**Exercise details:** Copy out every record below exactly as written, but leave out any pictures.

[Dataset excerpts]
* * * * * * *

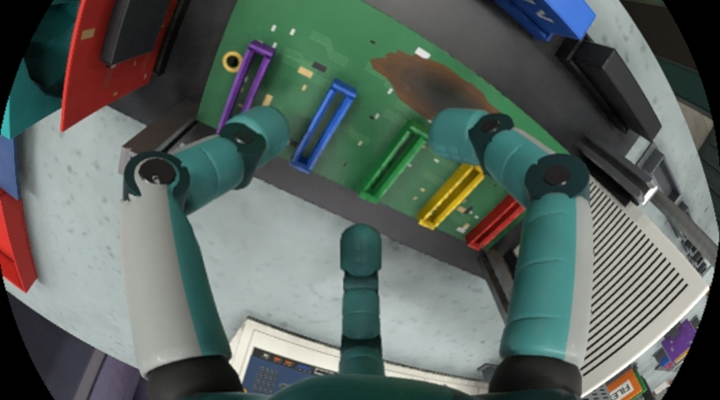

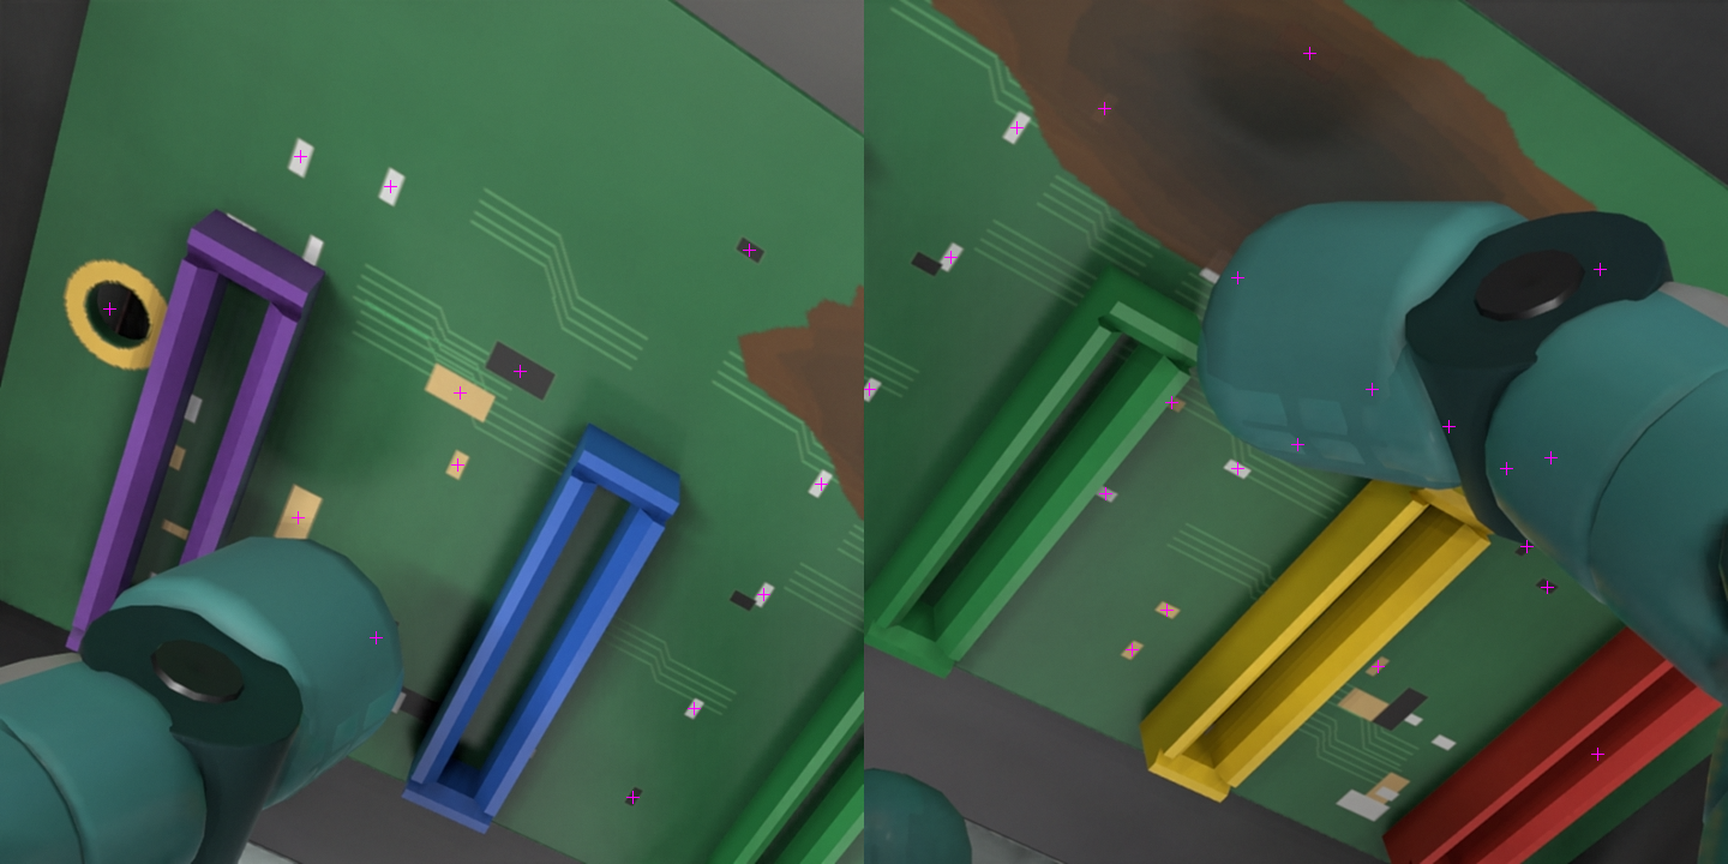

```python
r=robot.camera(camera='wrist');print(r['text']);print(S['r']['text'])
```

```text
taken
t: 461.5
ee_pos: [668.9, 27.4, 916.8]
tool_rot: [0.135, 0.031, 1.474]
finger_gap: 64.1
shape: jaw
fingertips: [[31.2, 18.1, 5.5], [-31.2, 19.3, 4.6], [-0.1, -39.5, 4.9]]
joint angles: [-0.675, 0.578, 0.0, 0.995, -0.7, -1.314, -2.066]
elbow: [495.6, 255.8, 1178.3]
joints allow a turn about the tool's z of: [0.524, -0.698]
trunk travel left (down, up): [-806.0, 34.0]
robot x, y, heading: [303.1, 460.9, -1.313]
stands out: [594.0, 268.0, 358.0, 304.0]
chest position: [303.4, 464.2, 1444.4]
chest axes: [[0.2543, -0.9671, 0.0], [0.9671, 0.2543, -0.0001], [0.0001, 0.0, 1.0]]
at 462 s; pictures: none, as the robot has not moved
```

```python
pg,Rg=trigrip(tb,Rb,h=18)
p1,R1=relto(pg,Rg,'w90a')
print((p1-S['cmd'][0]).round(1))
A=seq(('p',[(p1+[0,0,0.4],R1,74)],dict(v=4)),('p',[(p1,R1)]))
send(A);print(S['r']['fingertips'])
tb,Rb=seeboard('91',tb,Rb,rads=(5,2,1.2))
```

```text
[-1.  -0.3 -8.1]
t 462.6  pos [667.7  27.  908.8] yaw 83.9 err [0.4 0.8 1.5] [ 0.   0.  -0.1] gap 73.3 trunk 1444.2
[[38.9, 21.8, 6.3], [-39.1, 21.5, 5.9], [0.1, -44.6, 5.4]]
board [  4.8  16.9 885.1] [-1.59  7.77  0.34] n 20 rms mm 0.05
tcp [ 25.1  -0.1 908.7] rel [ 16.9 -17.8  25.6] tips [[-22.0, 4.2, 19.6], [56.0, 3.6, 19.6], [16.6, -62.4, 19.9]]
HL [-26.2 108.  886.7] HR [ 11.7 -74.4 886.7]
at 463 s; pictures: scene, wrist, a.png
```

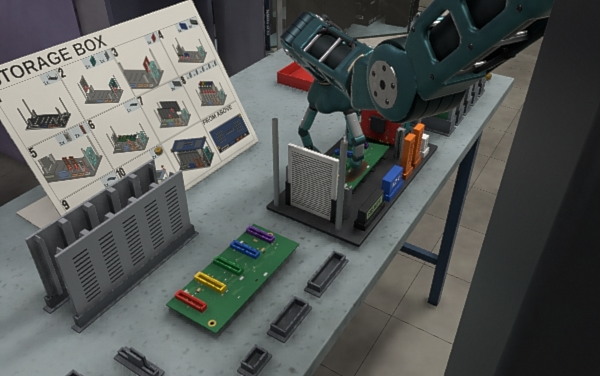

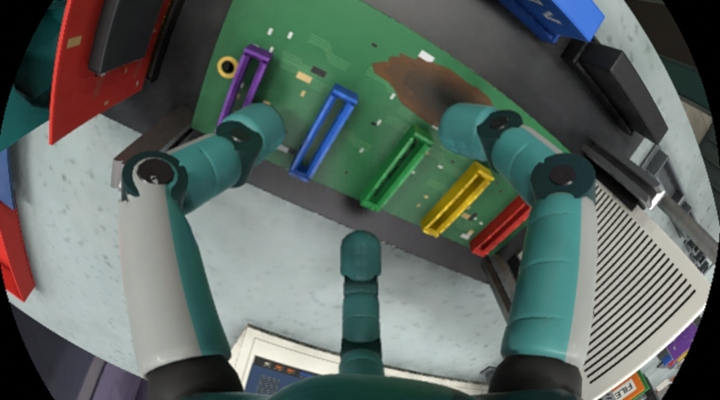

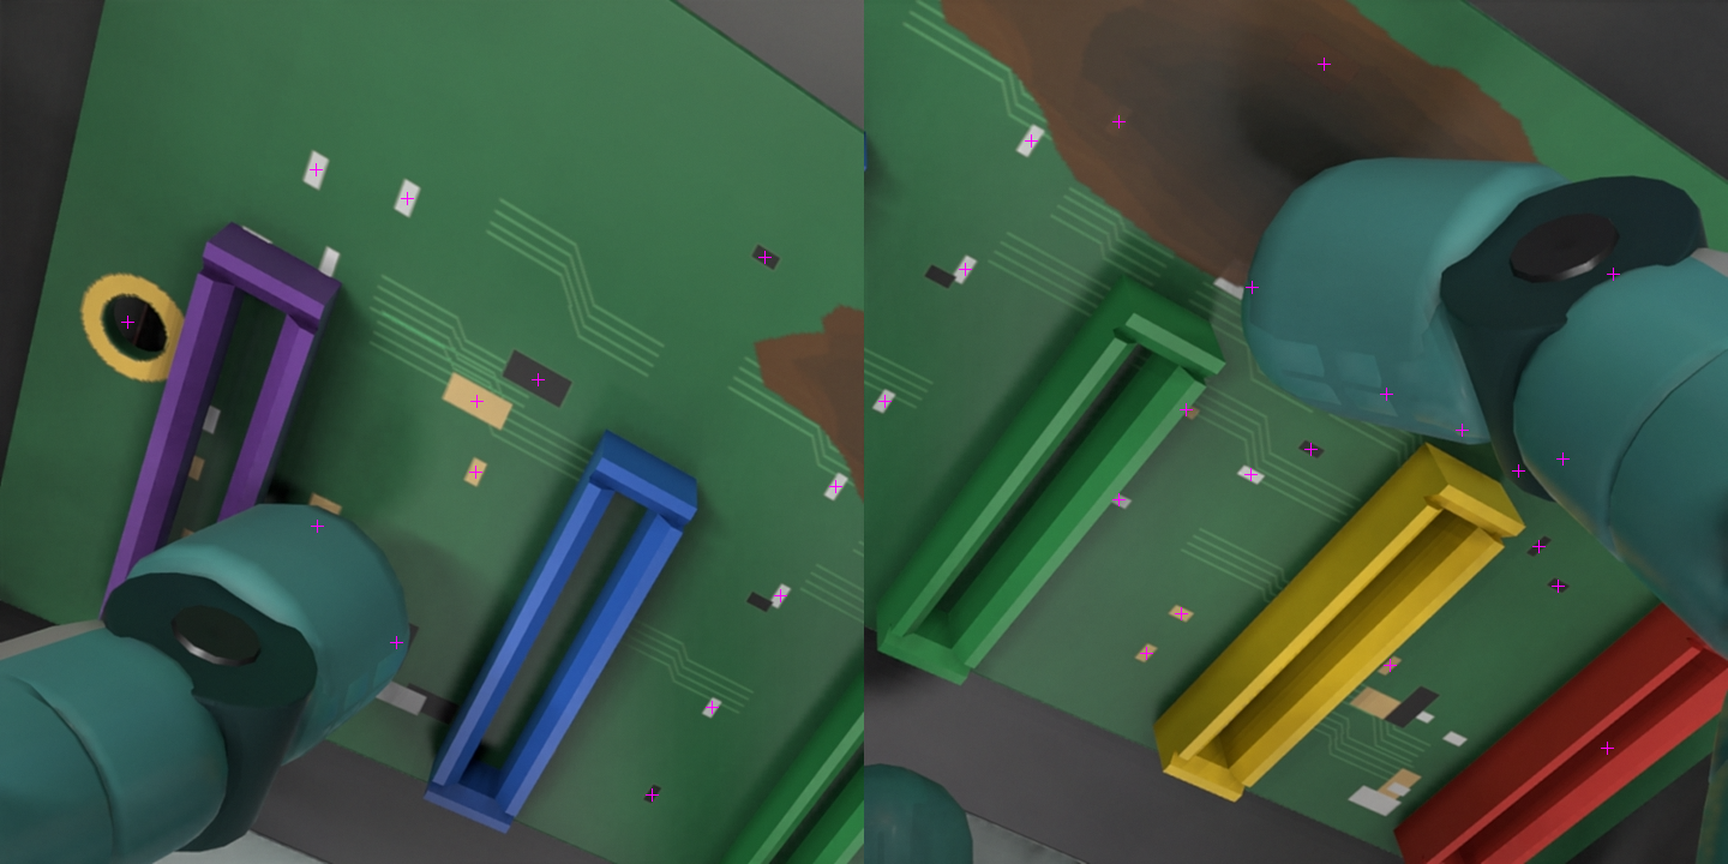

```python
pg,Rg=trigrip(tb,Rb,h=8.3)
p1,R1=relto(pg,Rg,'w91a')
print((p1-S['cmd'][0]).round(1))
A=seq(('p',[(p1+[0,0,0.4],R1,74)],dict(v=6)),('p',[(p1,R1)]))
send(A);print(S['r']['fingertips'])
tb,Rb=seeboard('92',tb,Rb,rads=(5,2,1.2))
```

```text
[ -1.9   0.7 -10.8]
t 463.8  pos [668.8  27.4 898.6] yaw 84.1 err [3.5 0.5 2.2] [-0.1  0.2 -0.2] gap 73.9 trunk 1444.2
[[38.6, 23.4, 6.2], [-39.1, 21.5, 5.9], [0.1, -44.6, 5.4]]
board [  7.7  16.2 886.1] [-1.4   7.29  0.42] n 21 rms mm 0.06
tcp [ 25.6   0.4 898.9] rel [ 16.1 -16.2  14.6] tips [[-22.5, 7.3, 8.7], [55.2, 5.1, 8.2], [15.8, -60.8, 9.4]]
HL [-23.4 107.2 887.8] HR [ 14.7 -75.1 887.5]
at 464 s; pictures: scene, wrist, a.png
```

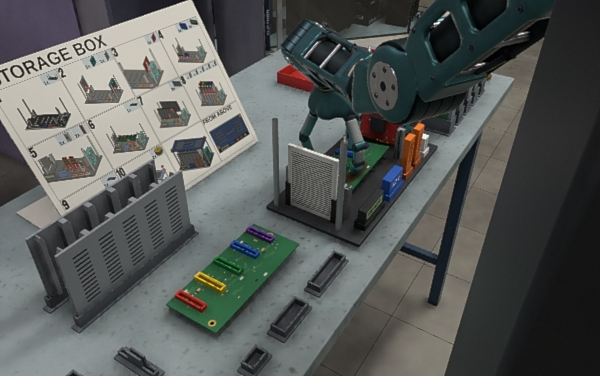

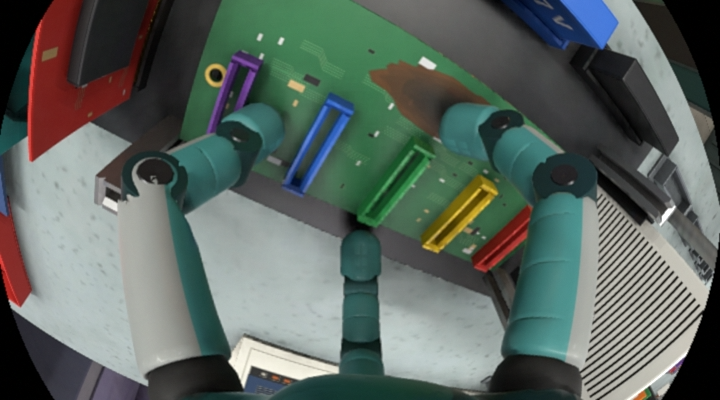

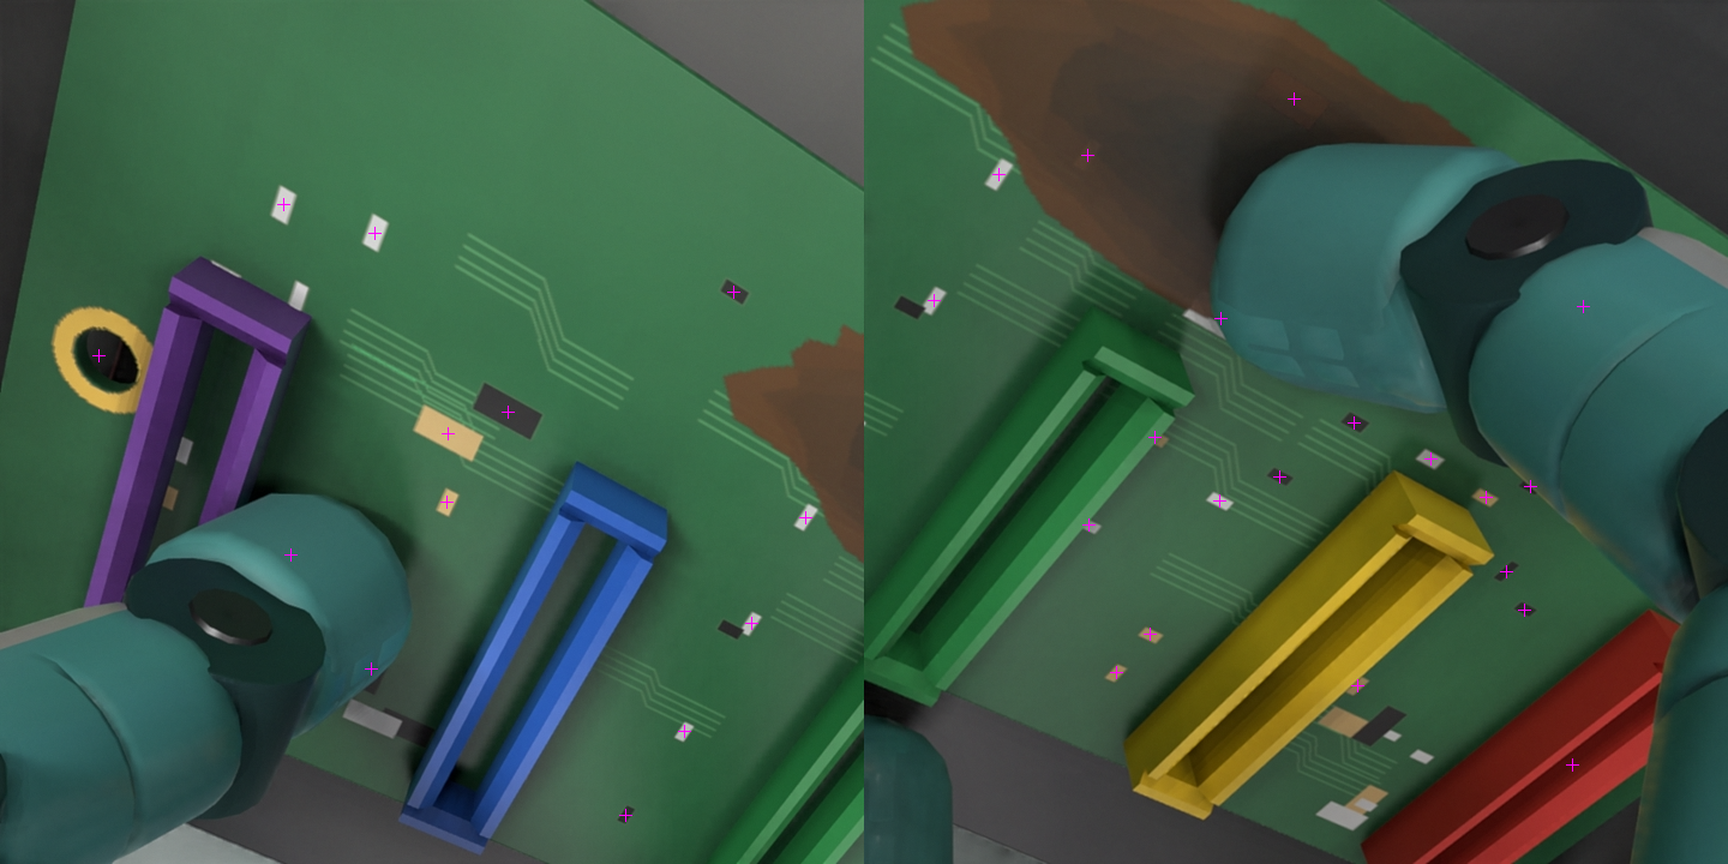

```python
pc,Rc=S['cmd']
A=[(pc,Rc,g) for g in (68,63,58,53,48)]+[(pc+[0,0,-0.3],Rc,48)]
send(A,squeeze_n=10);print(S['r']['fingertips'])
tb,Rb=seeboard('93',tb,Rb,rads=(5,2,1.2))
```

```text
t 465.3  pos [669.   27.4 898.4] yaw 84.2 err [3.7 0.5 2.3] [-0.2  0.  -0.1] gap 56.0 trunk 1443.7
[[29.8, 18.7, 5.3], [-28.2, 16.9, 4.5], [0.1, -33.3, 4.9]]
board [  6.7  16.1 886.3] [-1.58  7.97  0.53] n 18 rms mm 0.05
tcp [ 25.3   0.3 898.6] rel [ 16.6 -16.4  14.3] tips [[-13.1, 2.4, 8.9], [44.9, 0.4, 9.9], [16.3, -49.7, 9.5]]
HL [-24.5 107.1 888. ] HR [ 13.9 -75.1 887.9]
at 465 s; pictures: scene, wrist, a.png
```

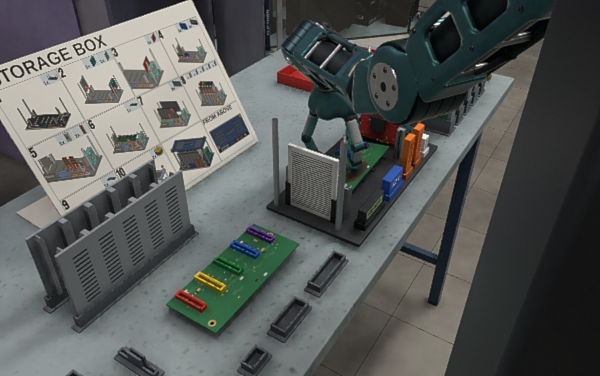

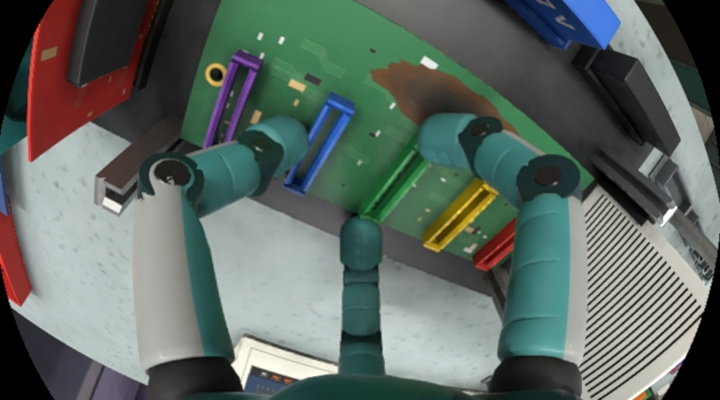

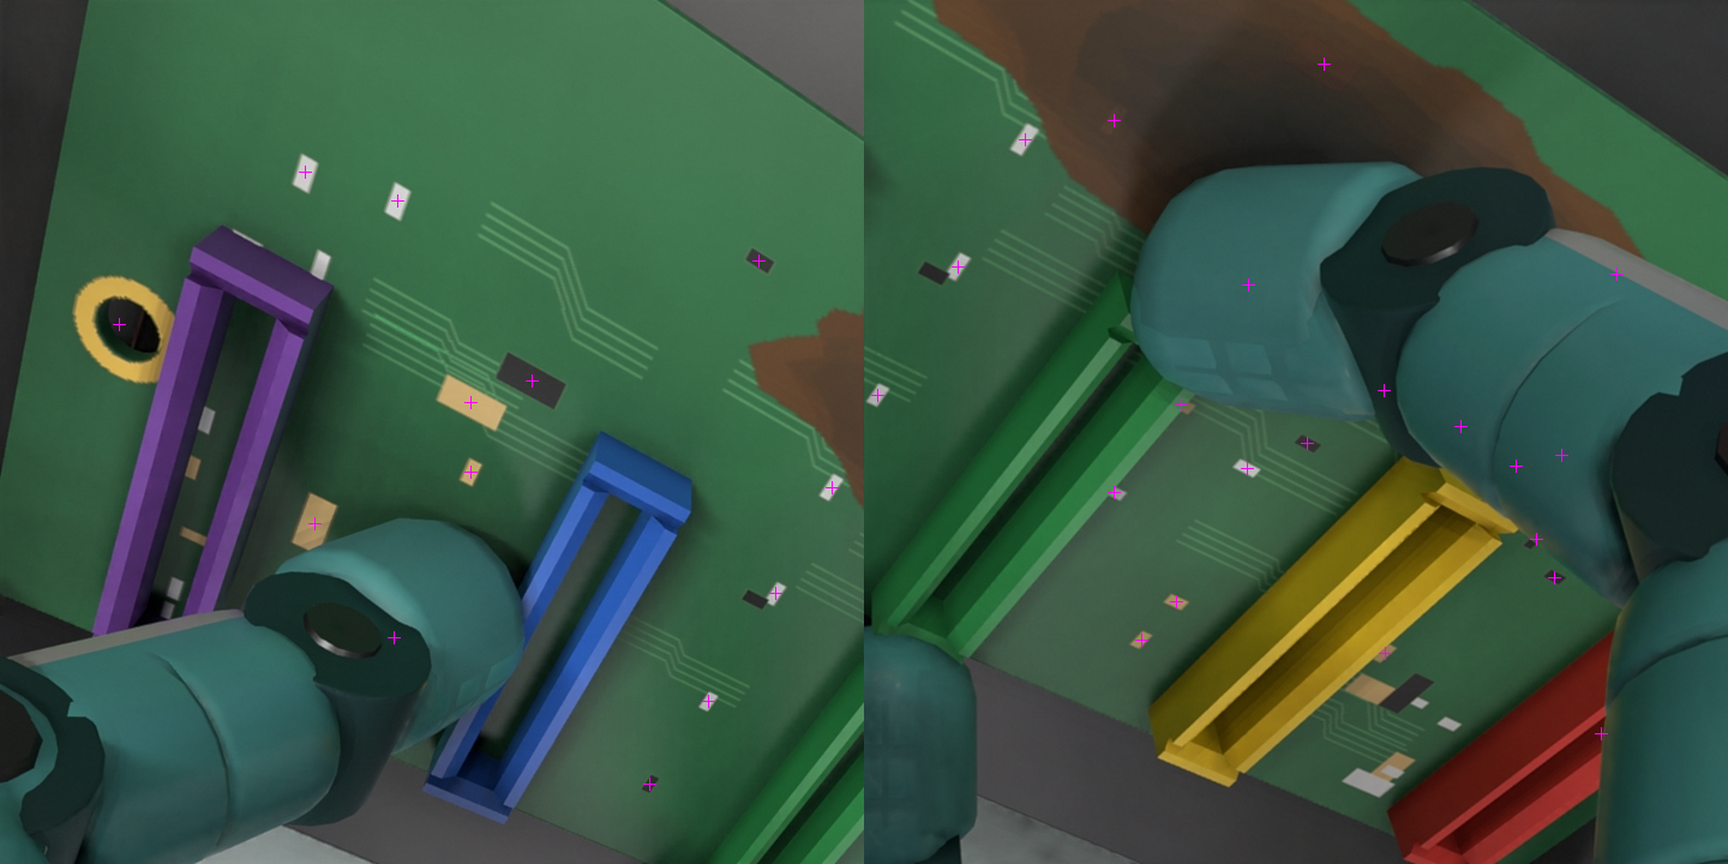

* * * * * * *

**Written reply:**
```python
r=robot.camera(camera='wrist');print(r['text']);print(S['r']['text'])
```

```text
taken
t: 461.5
ee_pos: [668.9, 27.4, 916.8]
tool_rot: [0.135, 0.031, 1.474]
finger_gap: 64.1
shape: jaw
fingertips: [[31.2, 18.1, 5.5], [-31.2, 19.3, 4.6], [-0.1, -39.5, 4.9]]
joint angles: [-0.675, 0.578, 0.0, 0.995, -0.7, -1.314, -2.066]
elbow: [495.6, 255.8, 1178.3]
joints allow a turn about the tool's z of: [0.524, -0.698]
trunk travel left (down, up): [-806.0, 34.0]
robot x, y, heading: [303.1, 460.9, -1.313]
stands out: [594.0, 268.0, 358.0, 304.0]
chest position: [303.4, 464.2, 1444.4]
chest axes: [[0.2543, -0.9671, 0.0], [0.9671, 0.2543, -0.0001], [0.0001, 0.0, 1.0]]
at 462 s; pictures: none, as the robot has not moved
```

```python
pg,Rg=trigrip(tb,Rb,h=18)
p1,R1=relto(pg,Rg,'w90a')
print((p1-S['cmd'][0]).round(1))
A=seq(('p',[(p1+[0,0,0.4],R1,74)],dict(v=4)),('p',[(p1,R1)]))
send(A);print(S['r']['fingertips'])
tb,Rb=seeboard('91',tb,Rb,rads=(5,2,1.2))
```

```text
[-1.  -0.3 -8.1]
t 462.6  pos [667.7  27.  908.8] yaw 83.9 err [0.4 0.8 1.5] [ 0.   0.  -0.1] gap 73.3 trunk 1444.2
[[38.9, 21.8, 6.3], [-39.1, 21.5, 5.9], [0.1, -44.6, 5.4]]
board [  4.8  16.9 885.1] [-1.59  7.77  0.34] n 20 rms mm 0.05
tcp [ 25.1  -0.1 908.7] rel [ 16.9 -17.8  25.6] tips [[-22.0, 4.2, 19.6], [56.0, 3.6, 19.6], [16.6, -62.4, 19.9]]
HL [-26.2 108.  886.7] HR [ 11.7 -74.4 886.7]
at 463 s; pictures: scene, wrist, a.png
```




```python
pg,Rg=trigrip(tb,Rb,h=8.3)
p1,R1=relto(pg,Rg,'w91a')
print((p1-S['cmd'][0]).round(1))
A=seq(('p',[(p1+[0,0,0.4],R1,74)],dict(v=6)),('p',[(p1,R1)]))
send(A);print(S['r']['fingertips'])
tb,Rb=seeboard('92',tb,Rb,rads=(5,2,1.2))
```

```text
[ -1.9   0.7 -10.8]
t 463.8  pos [668.8  27.4 898.6] yaw 84.1 err [3.5 0.5 2.2] [-0.1  0.2 -0.2] gap 73.9 trunk 1444.2
[[38.6, 23.4, 6.2], [-39.1, 21.5, 5.9], [0.1, -44.6, 5.4]]
board [  7.7  16.2 886.1] [-1.4   7.29  0.42] n 21 rms mm 0.06
tcp [ 25.6   0.4 898.9] rel [ 16.1 -16.2  14.6] tips [[-22.5, 7.3, 8.7], [55.2, 5.1, 8.2], [15.8, -60.8, 9.4]]
HL [-23.4 107.2 887.8] HR [ 14.7 -75.1 887.5]
at 464 s; pictures: scene, wrist, a.png
```




```python
pc,Rc=S['cmd']
A=[(pc,Rc,g) for g in (68,63,58,53,48)]+[(pc+[0,0,-0.3],Rc,48)]
send(A,squeeze_n=10);print(S['r']['fingertips'])
tb,Rb=seeboard('93',tb,Rb,rads=(5,2,1.2))
```

```text
t 465.3  pos [669.   27.4 898.4] yaw 84.2 err [3.7 0.5 2.3] [-0.2  0.  -0.1] gap 56.0 trunk 1443.7
[[29.8, 18.7, 5.3], [-28.2, 16.9, 4.5], [0.1, -33.3, 4.9]]
board [  6.7  16.1 886.3] [-1.58  7.97  0.53] n 18 rms mm 0.05
tcp [ 25.3   0.3 898.6] rel [ 16.6 -16.4  14.3] tips [[-13.1, 2.4, 8.9], [44.9, 0.4, 9.9], [16.3, -49.7, 9.5]]
HL [-24.5 107.1 888. ] HR [ 13.9 -75.1 887.9]
at 465 s; pictures: scene, wrist, a.png
```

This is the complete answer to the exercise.